Monday 3 June 2013

EBC Part 10, Gokyo-Renjo La-Namche.

Thursday 16th May 2013.

I slept straight through the alarm today. Yesterday was an easy day but I think the effects from the day before had accumulated with the previous weeks efforts and had not woken me at 05.30 or earlier! It was the last of our high passes today and I could see across the lake that the cloud was down. I had located the steep section of our path the day before from the top of Gokyo Ri so was confident about finding it again despite the low visibility. I was positive that the start of the climb was further along than what was written in both of James' guidebooks, so I caused us to waste time and energy looking for it. It was only after gaining a high point and looking back that the path could now be seen. 


A lone trekker was consulted and he confirmed that this was indeed the right path. After the very steep loose first section a large flat sandy area appeared and we managed to follow fresh footprints across, there being a distinct lack of cairns.


And then a loose clamber up here.....


....and you get to the base of the pass.
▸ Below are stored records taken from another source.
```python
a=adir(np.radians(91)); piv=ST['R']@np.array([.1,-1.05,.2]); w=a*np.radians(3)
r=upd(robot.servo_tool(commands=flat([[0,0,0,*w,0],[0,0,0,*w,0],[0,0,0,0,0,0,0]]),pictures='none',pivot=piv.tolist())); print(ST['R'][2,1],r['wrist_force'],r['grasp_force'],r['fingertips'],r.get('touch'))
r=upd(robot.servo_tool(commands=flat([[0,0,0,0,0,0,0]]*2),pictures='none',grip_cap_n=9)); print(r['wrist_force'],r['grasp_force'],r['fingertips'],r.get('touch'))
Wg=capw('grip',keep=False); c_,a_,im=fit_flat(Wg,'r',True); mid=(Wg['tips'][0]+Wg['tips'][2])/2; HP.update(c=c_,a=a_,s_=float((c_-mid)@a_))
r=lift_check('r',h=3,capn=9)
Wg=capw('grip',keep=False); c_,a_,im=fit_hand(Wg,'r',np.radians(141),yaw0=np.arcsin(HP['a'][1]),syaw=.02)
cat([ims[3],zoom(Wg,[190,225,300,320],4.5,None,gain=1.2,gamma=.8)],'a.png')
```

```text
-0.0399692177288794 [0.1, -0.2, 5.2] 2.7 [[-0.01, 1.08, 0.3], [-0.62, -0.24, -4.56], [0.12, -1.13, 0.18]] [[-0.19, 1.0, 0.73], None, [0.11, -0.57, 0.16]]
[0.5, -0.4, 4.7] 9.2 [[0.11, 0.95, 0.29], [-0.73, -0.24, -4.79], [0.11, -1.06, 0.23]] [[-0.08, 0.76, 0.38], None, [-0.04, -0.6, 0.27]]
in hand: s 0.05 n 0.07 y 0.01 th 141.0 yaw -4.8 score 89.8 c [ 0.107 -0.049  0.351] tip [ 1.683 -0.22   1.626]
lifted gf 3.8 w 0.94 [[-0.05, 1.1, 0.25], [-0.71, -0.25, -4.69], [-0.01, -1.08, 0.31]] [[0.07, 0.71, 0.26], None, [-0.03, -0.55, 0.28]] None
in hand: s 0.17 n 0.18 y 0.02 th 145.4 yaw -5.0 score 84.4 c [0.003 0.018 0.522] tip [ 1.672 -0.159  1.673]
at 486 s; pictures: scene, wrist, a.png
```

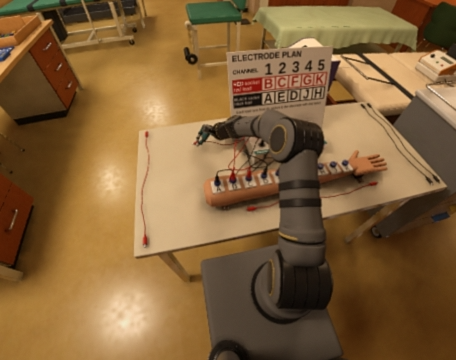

There are various paths that wind their way around this slab section.


The final section is very well stepped on this side as it is on the other. Some of our permit money is being well spent!


Just five minutes up here and then go!





After half an hour of those big steps we skirted this lake.


And not long after that some sunlight and sandy trails....




Looking down the Bhote Koshi Nadi to Lungdhen and then Marulung.





There's a new bridge across to Marulung.


The place was deserted. There appeared to be only one guesthouse available to us. The old woman prepares us some lunch and then I head out to the 'shed' at the back of the garden for a nap. When I awake a few hours later I realise that there are no curtains or light in the room. And the toilet is outside. 
There are now cows in the garden. The old woman has an unusual gait, when she moves it's as if she's constantly catching herself from falling forward. She careers amongst her livestock jabbering to them or herself, untying them from one area and re-tying them elsewhere. Some are loose and she staggers through them, berating them for reasons unknown and slapping their rumps. At one point she stops and pulls out a small pair of binoculars from the folds of her chuba and gazes at the hills. We had no common language but later I asked if she was here by herself, to which she replied yes. I believe that we were the only three in quite a large area that night.
Tucking the binoculars away she seems surprised that she is surrounded by cows and she once again sets about untying and corralling the beasts, clucking and squawking as she herds them all out through a narrow gap in the stone wall.


In my head I have imagined a husband who has collected this climbing paraphernalia including a postcard from one of Reinhold Messner's expeditions over a long and distinguished career  Once she had viewed him through her binoculars, walking off to another well paid expedition. Now everyday she scans the horizon  waiting for his return. Outside the cloud had dropped completely and the wind was doing it's best to whip it up the valley. Luckily I only have to go outside once that night. There is no moon, no light at all at 3am, the sky is ink black and I take a moment with the headtorch off looking straight up. Nothing there. Our time here was almost over, the mountains were slowly nudging us out, the threat of monsoon imminent. 



Friday 17th May 2013.

The next morning is the same as the afternoon before it. People and Gompas appear ghostly before us and are swallowed up again.





The valley opens up and becomes greener.....





We pass Thame and Samde, power lines and telecoms masts contrasting with the old ways....





I spend the final section walking with two yaks, the driver and boy. The driver has already been drinking and he laughs heartily at my tales, translating for the boy.


And then......Namche, back again! Just two days here and then the walk to Lukla. We were told there would be flight backlogs due to the weather. But the first guesthouse we went into that was also a ticket agency had us on the first flight the following morning. Farewell Khumbu valley......










Saturday 1 June 2013

EBC Part 9, Gokyo.

Wednesday 15th May 2013.

Today was a planned rest day and I felt well recovered from the day before having stuffed myself  with Dal Bhat in the evening. In the morning we ascended Gokyo Ri (5360M) and in the afternoon I wandered around the lake. I hope these photos can give a small idea of this place, one of the most amazing places I've ever seen.......




Phari Lapche (6017M) behind the lake.












Every time something is ordered it gets written down.


The son of the owners was an artist and I now have this painting of his on a T shirt.










I had this beauty all to myself for a few hours......


Hidden away on the edge of the lake is this shrine.



This piece of marble had fallen and shattered so I propped it back up again....


Our delightful lodge owners who were always singing and smiling. Their sons had painted most of the ceiling and walls. They had twenty rooms here at Lake View and they were going to build up another level at some point in the future. There were only a handful of people when we were there but they spoke of the busy Oct/Nov/Dec when it's common for all lodges to burst at the seams and people sleep on the dining room floors and benches.